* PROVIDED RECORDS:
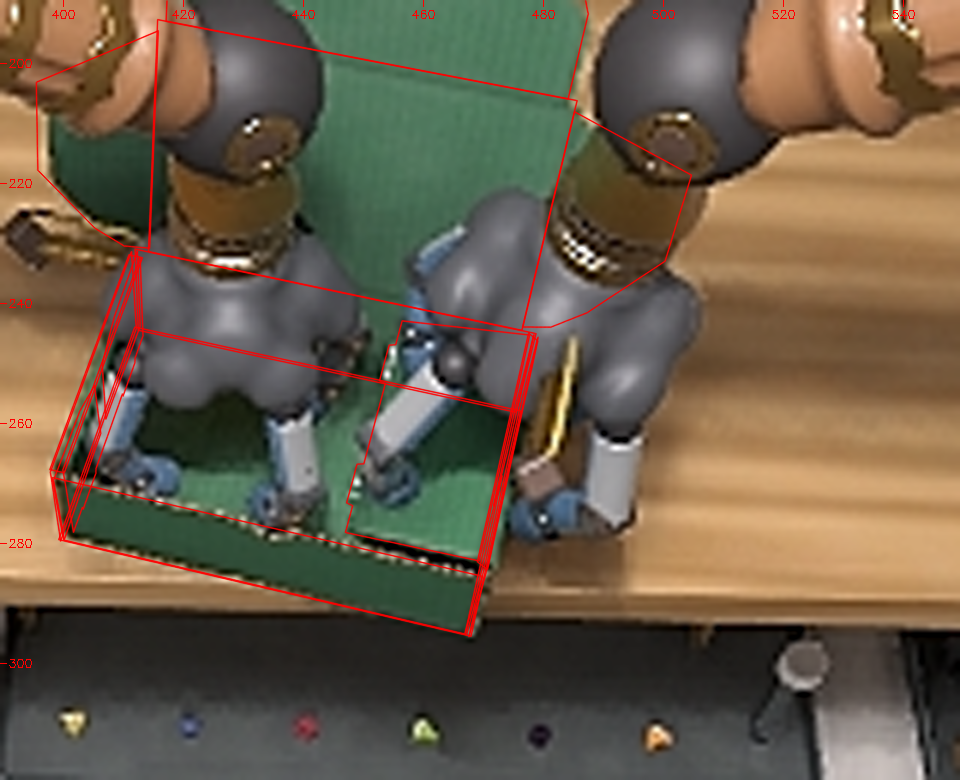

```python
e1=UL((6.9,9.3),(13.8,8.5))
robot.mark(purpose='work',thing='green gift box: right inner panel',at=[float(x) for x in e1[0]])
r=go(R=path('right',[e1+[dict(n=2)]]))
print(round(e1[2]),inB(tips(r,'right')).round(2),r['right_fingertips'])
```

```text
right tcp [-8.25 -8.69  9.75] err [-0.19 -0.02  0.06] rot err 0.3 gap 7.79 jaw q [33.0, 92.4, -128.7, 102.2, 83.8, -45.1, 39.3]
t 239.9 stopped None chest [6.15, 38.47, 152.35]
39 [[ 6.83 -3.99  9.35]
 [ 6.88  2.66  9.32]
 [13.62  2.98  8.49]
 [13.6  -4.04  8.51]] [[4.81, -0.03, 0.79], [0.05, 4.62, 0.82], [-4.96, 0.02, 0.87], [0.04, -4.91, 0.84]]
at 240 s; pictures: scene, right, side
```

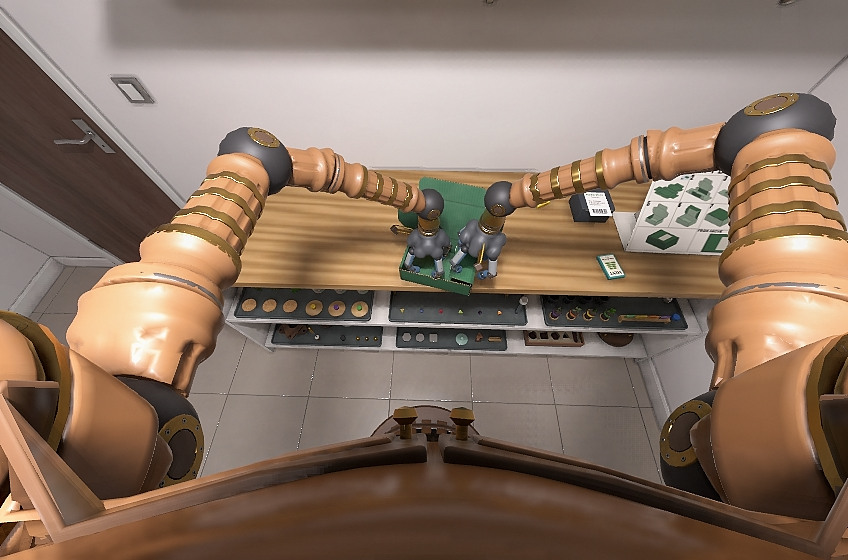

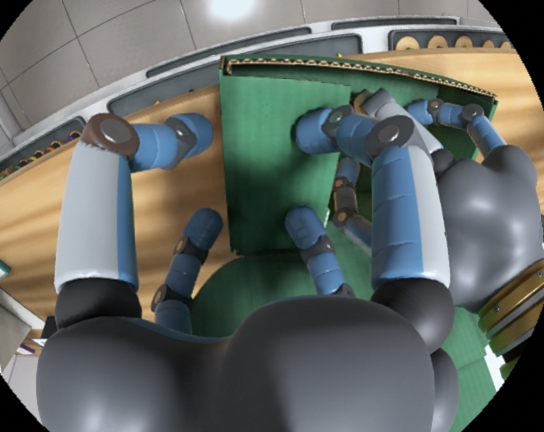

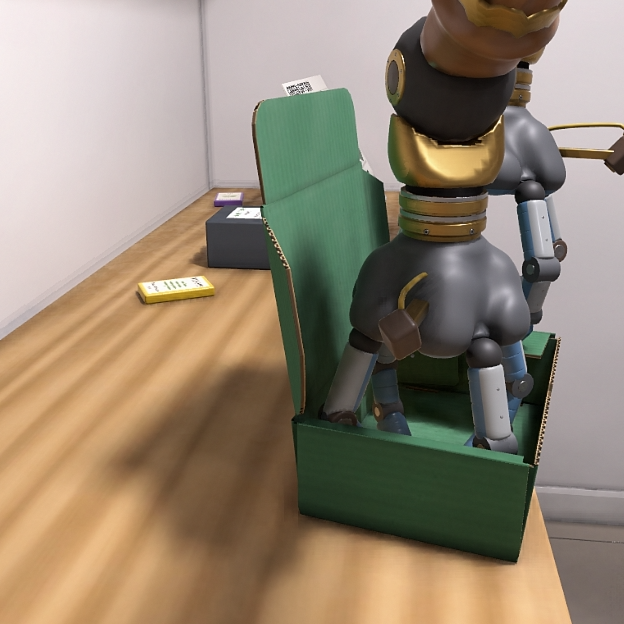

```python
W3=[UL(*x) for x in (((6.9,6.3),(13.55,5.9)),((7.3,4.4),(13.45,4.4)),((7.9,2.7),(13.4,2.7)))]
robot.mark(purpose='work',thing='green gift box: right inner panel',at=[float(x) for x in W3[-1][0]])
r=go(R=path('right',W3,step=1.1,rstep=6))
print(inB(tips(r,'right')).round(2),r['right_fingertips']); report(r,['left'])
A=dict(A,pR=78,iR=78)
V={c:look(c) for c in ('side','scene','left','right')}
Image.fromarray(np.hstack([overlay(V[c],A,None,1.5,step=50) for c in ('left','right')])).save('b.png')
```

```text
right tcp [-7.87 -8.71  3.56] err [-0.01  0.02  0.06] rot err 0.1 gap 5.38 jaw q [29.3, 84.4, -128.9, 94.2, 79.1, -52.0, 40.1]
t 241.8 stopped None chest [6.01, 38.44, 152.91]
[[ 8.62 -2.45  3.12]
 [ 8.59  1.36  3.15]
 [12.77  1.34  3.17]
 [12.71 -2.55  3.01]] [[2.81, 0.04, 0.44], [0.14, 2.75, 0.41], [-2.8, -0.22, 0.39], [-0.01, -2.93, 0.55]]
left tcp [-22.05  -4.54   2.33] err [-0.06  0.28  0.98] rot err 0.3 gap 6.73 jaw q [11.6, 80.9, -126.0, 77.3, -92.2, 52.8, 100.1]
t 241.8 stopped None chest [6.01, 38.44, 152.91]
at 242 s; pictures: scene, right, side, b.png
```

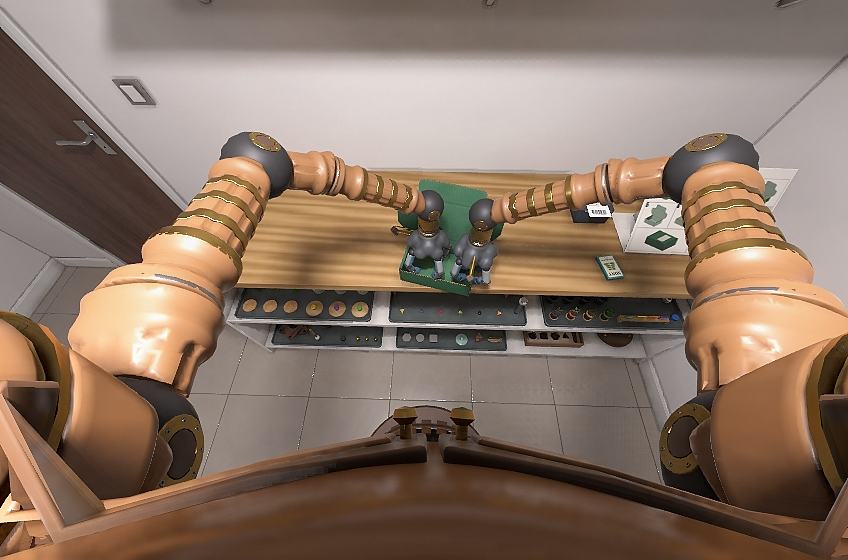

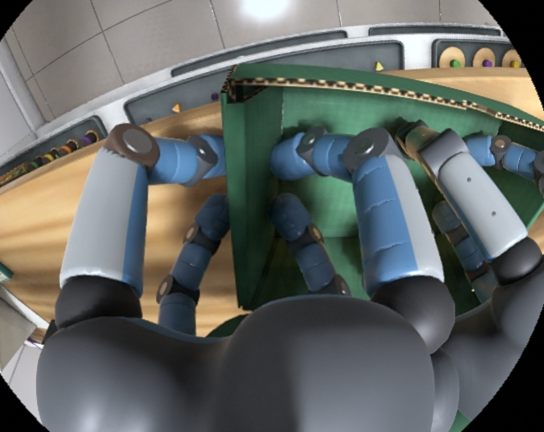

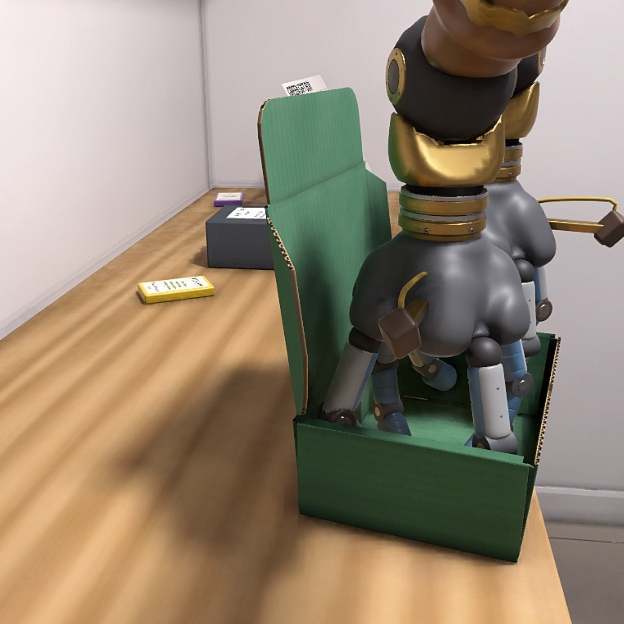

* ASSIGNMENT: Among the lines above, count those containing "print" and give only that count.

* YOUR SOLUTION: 2